The XXL Survey

XXXI. Classification and host galaxy properties of 2.1 GHz ATCA XXL-S radio sources

¹ International Centre for Radio Astronomy Research (ICRAR), University of Western Australia, 35 Stirling Hwy, Crawley WA 6009, Australia
e-mail: andrew.butler@icrar.org
² CSIRO Astronomy and Space Science, 26 Dick Perry Ave, Kensington WA 6151, Australia
³ ARC Centre of Excellence for All-Sky Astrophysics (CAASTRO), University of Western Australia, 35 Stirling Hwy, Crawley WA 6009, Australia
⁴ Physics Department, University of Zagreb, Bijenička cesta 32, 10002 Zagreb, Croatia
⁵ INAF – Osservatorio Astronomico di Bologna, via Gobetti 93/3, 40129 Bologna, Italy
⁶ Department of Physics, IIT Hyderabad, Kandi, Telangana 502285, India
⁷ Department of Astronomy, University of Geneva, Ch. d’Écogia 16, 1290 Versoix, Switzerland
⁸ Australian Astronomical Observatory, 105 Delhi Rd, North Ryde NSW 2113, Australia
⁹ Service d’Astrophysique AIM, CEA/DSM/IRFU/SAp, CEA Saclay, 91191 Gif-sur-Yvette, France
¹⁰ National Observatory of Athens, Lofos Nymfon, 11851 Athens, Greece
¹¹ Physics Department, Aristotle University of Thessaloniki, 54124 Thessaloniki, Greece

Received: 29 November 2017
Accepted: 26 March 2018

Abstract

The classification of the host galaxies of the radio sources in the 25 deg² ultimate XMM extragalactic survey south field (XXL-S) is presented. XXL-S was surveyed at 2.1 GHz with the Australia Telescope Compact Array (ATCA) and is thus far the largest area radio survey conducted down to rms flux densities of σ ~ 41 μJy beam⁻¹. Of the 6287 radio sources in XXL-S, 4758 (75.7%) were cross-matched to an optical counterpart using the likelihood ratio technique. There are 1110 spectroscopic redshifts and 3648 photometric redshifts available for the counterparts, of which 99.4% exist out to z ~ 4. A number of multiwavelength diagnostics, including X-ray luminosities, mid-infrared colours, spectral energy distribution fits, radio luminosities, and optical emission lines and colours, were used to classify the sources into three types: low-excitation radio galaxies (LERGs), high-excitation radio galaxies (HERGs), and star-forming galaxies (SFGs). The final sample contains 1729 LERGs (36.3%), 1159 radio-loud HERGs (24.4%), 296 radio-quiet HERGs (6.2%), 558 SFGs (11.7%), and 1016 unclassified sources (21.4%). The XXL-S sub-mJy radio source population is composed of ~75% active galactic nuclei and ~20% SFGs down to 0.2 mJy.
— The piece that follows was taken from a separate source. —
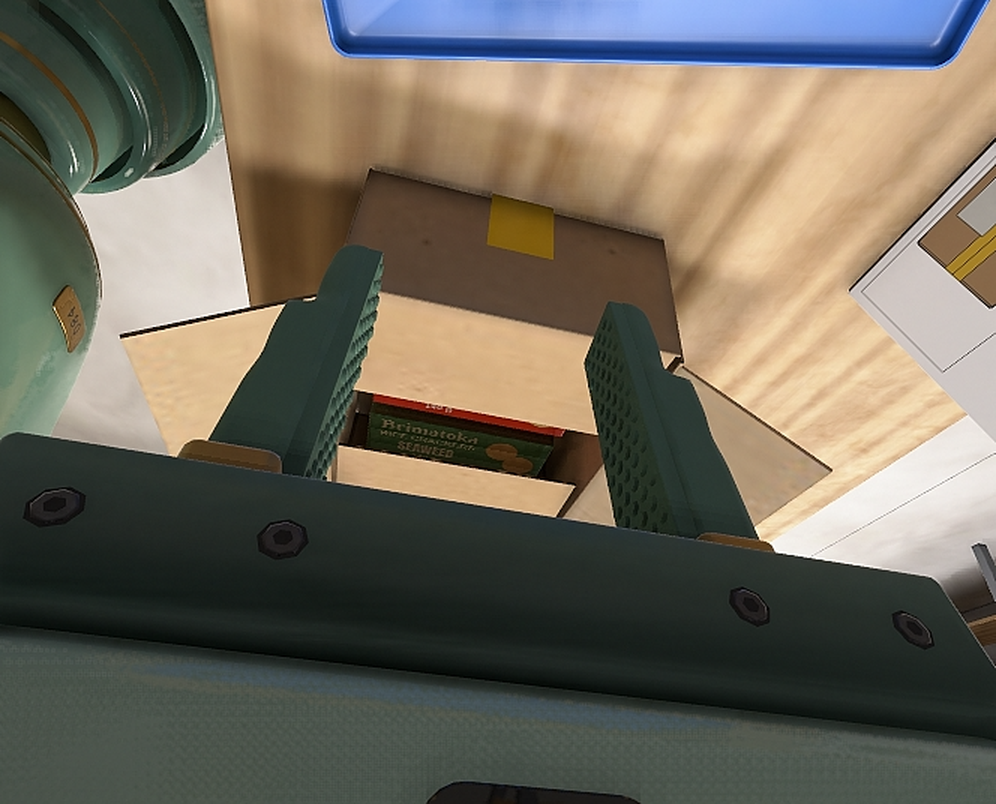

The host galaxy properties of the HERGs in XXL-S are independent of the HERG selection, but the XXL-S LERG and SFG selection is, due to the low spectral coverage, largely determined by the known properties of those populations. Considering this caveat, the LERGs tend to exist in the most massive galaxies with low star formation rates and redder colours, whereas the HERGs and SFGs exist in galaxies of lower mass, higher star formation rates, and bluer colours. The fraction of blue host galaxies is higher for radio-quiet HERGs than for radio-loud HERGs. LERGs and radio-loud HERGs are found at all radio luminosities, but radio-loud HERGs tend to be more radio luminous than LERGs at a given redshift. These results are consistent with the emerging picture in which LERGs exist in the most massive quiescent galaxies typically found in clusters with hot X-ray halos and HERGs are associated with ongoing star formation in their host galaxies via the accretion of cold gas.